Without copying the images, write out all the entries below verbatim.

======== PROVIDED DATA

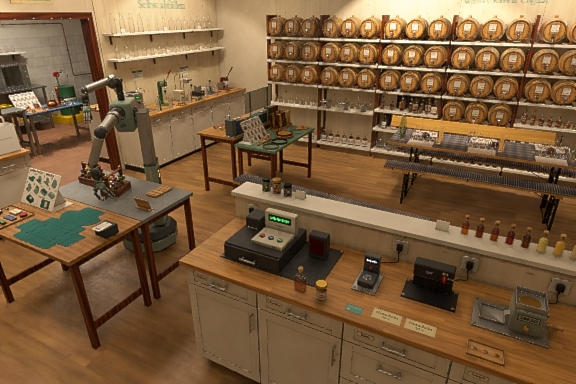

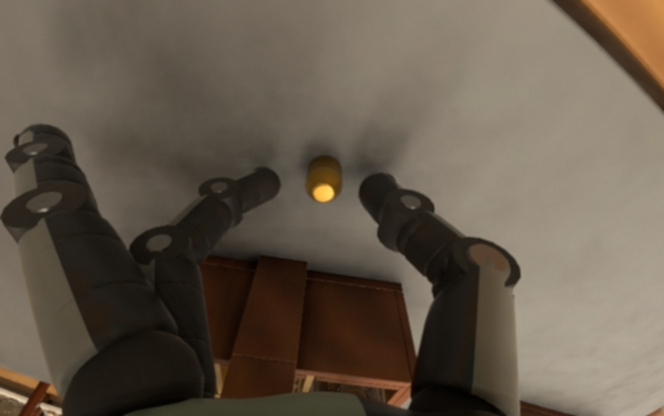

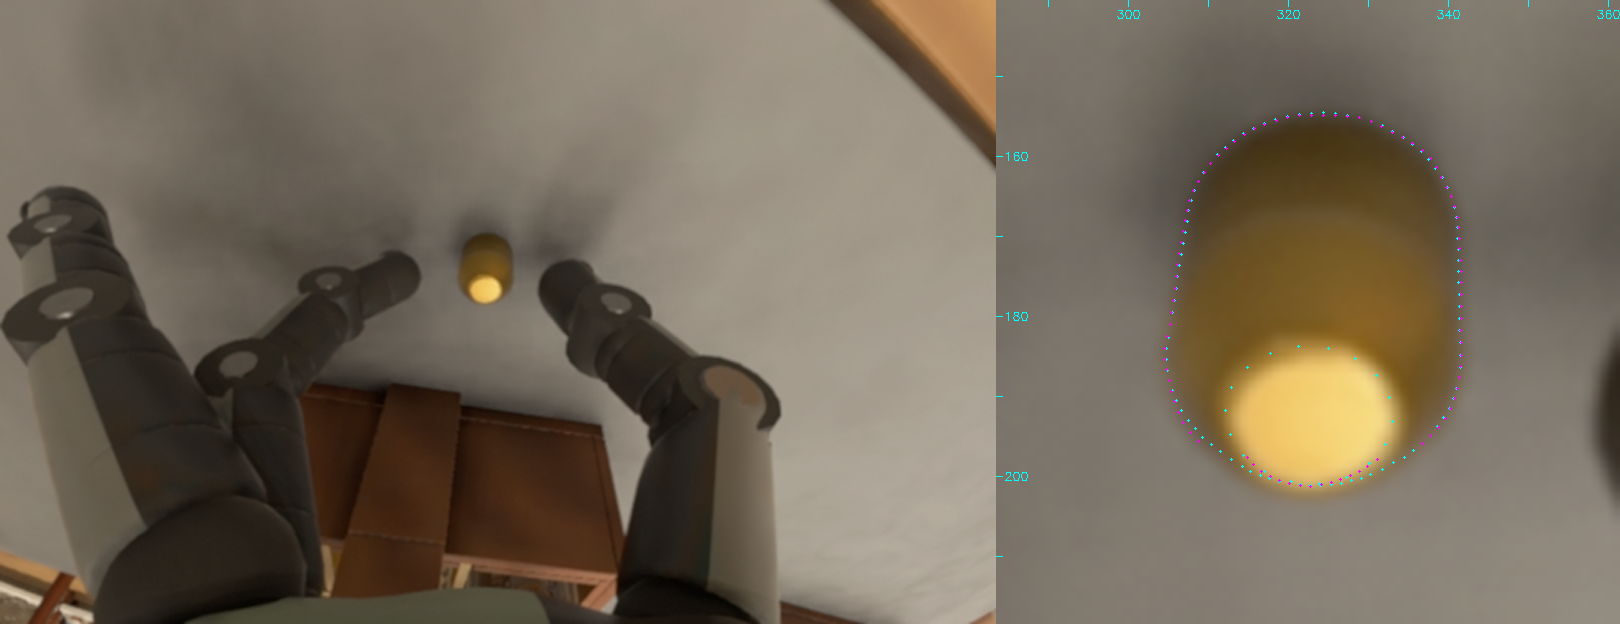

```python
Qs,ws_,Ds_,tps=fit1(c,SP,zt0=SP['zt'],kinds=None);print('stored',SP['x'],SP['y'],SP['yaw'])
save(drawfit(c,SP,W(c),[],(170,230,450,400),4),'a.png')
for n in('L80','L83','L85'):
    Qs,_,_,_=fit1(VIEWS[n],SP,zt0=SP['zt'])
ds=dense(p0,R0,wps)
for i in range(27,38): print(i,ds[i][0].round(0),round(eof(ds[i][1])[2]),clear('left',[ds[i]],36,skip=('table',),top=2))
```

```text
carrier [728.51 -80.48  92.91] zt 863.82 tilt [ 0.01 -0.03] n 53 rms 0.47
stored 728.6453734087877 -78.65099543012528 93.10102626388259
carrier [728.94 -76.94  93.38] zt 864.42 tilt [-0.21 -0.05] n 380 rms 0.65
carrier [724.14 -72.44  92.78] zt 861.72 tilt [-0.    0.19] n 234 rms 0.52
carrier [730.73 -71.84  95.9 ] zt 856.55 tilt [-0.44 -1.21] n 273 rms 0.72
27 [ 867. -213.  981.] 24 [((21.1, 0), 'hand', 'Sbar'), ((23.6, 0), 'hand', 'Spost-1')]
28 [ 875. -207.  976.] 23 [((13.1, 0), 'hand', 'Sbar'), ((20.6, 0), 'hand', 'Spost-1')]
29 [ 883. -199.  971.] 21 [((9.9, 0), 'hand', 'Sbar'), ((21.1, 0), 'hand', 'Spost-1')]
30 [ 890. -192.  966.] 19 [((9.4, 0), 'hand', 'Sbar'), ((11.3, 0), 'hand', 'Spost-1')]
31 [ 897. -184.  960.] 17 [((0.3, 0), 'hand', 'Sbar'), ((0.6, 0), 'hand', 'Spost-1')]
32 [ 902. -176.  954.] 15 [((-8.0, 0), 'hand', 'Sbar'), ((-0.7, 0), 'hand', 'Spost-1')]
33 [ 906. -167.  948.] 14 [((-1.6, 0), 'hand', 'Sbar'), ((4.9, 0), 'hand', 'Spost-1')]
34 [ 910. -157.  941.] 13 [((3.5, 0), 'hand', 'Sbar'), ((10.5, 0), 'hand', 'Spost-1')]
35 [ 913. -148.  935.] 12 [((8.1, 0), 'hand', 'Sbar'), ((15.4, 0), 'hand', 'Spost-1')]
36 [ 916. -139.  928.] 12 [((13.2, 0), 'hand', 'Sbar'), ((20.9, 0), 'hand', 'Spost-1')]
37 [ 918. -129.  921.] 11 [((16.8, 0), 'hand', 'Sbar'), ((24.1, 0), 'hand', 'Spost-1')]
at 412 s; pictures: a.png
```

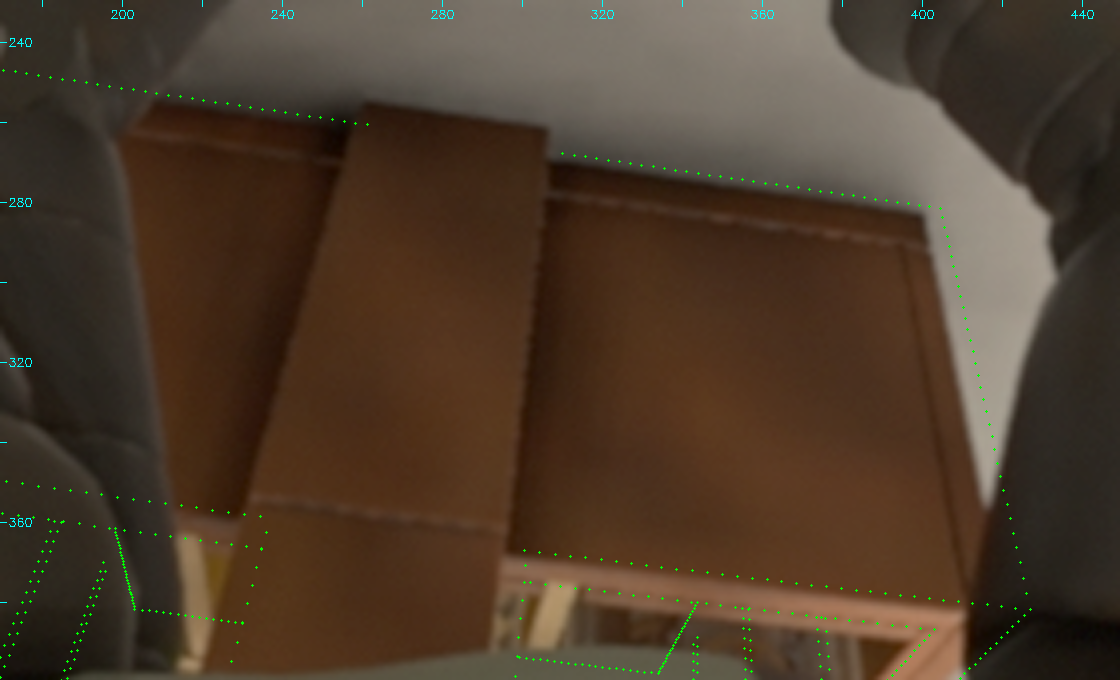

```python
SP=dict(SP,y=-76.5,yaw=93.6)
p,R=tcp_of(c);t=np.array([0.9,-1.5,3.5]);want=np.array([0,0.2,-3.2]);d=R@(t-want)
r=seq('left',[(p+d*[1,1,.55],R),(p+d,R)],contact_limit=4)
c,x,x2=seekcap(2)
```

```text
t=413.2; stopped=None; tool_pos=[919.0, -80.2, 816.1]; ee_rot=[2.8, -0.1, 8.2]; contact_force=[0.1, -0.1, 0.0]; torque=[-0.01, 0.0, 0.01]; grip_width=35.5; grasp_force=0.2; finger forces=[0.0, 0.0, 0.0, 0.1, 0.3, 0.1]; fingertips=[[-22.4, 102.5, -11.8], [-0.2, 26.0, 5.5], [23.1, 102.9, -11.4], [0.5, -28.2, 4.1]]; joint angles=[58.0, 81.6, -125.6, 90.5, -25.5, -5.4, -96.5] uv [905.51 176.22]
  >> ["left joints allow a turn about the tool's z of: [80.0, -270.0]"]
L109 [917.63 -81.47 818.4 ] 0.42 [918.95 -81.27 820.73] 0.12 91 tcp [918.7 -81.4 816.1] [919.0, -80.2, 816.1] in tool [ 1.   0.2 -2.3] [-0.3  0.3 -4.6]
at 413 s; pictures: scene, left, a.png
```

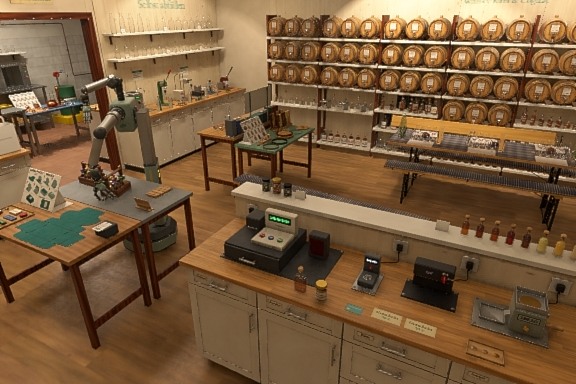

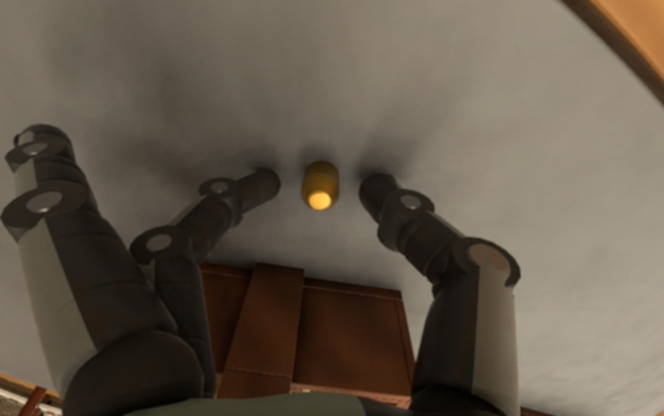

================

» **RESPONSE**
```python
Qs,ws_,Ds_,tps=fit1(c,SP,zt0=SP['zt'],kinds=None);print('stored',SP['x'],SP['y'],SP['yaw'])
save(drawfit(c,SP,W(c),[],(170,230,450,400),4),'a.png')
for n in('L80','L83','L85'):
    Qs,_,_,_=fit1(VIEWS[n],SP,zt0=SP['zt'])
ds=dense(p0,R0,wps)
for i in range(27,38): print(i,ds[i][0].round(0),round(eof(ds[i][1])[2]),clear('left',[ds[i]],36,skip=('table',),top=2))
```

```text
carrier [728.51 -80.48  92.91] zt 863.82 tilt [ 0.01 -0.03] n 53 rms 0.47
stored 728.6453734087877 -78.65099543012528 93.10102626388259
carrier [728.94 -76.94  93.38] zt 864.42 tilt [-0.21 -0.05] n 380 rms 0.65
carrier [724.14 -72.44  92.78] zt 861.72 tilt [-0.    0.19] n 234 rms 0.52
carrier [730.73 -71.84  95.9 ] zt 856.55 tilt [-0.44 -1.21] n 273 rms 0.72
27 [ 867. -213.  981.] 24 [((21.1, 0), 'hand', 'Sbar'), ((23.6, 0), 'hand', 'Spost-1')]
28 [ 875. -207.  976.] 23 [((13.1, 0), 'hand', 'Sbar'), ((20.6, 0), 'hand', 'Spost-1')]
29 [ 883. -199.  971.] 21 [((9.9, 0), 'hand', 'Sbar'), ((21.1, 0), 'hand', 'Spost-1')]
30 [ 890. -192.  966.] 19 [((9.4, 0), 'hand', 'Sbar'), ((11.3, 0), 'hand', 'Spost-1')]
31 [ 897. -184.  960.] 17 [((0.3, 0), 'hand', 'Sbar'), ((0.6, 0), 'hand', 'Spost-1')]
32 [ 902. -176.  954.] 15 [((-8.0, 0), 'hand', 'Sbar'), ((-0.7, 0), 'hand', 'Spost-1')]
33 [ 906. -167.  948.] 14 [((-1.6, 0), 'hand', 'Sbar'), ((4.9, 0), 'hand', 'Spost-1')]
34 [ 910. -157.  941.] 13 [((3.5, 0), 'hand', 'Sbar'), ((10.5, 0), 'hand', 'Spost-1')]
35 [ 913. -148.  935.] 12 [((8.1, 0), 'hand', 'Sbar'), ((15.4, 0), 'hand', 'Spost-1')]
36 [ 916. -139.  928.] 12 [((13.2, 0), 'hand', 'Sbar'), ((20.9, 0), 'hand', 'Spost-1')]
37 [ 918. -129.  921.] 11 [((16.8, 0), 'hand', 'Sbar'), ((24.1, 0), 'hand', 'Spost-1')]
at 412 s; pictures: a.png
```


```python
SP=dict(SP,y=-76.5,yaw=93.6)
p,R=tcp_of(c);t=np.array([0.9,-1.5,3.5]);want=np.array([0,0.2,-3.2]);d=R@(t-want)
r=seq('left',[(p+d*[1,1,.55],R),(p+d,R)],contact_limit=4)
c,x,x2=seekcap(2)
```

```text
t=413.2; stopped=None; tool_pos=[919.0, -80.2, 816.1]; ee_rot=[2.8, -0.1, 8.2]; contact_force=[0.1, -0.1, 0.0]; torque=[-0.01, 0.0, 0.01]; grip_width=35.5; grasp_force=0.2; finger forces=[0.0, 0.0, 0.0, 0.1, 0.3, 0.1]; fingertips=[[-22.4, 102.5, -11.8], [-0.2, 26.0, 5.5], [23.1, 102.9, -11.4], [0.5, -28.2, 4.1]]; joint angles=[58.0, 81.6, -125.6, 90.5, -25.5, -5.4, -96.5] uv [905.51 176.22]
  >> ["left joints allow a turn about the tool's z of: [80.0, -270.0]"]
L109 [917.63 -81.47 818.4 ] 0.42 [918.95 -81.27 820.73] 0.12 91 tcp [918.7 -81.4 816.1] [919.0, -80.2, 816.1] in tool [ 1.   0.2 -2.3] [-0.3  0.3 -4.6]
at 413 s; pictures: scene, left, a.png
```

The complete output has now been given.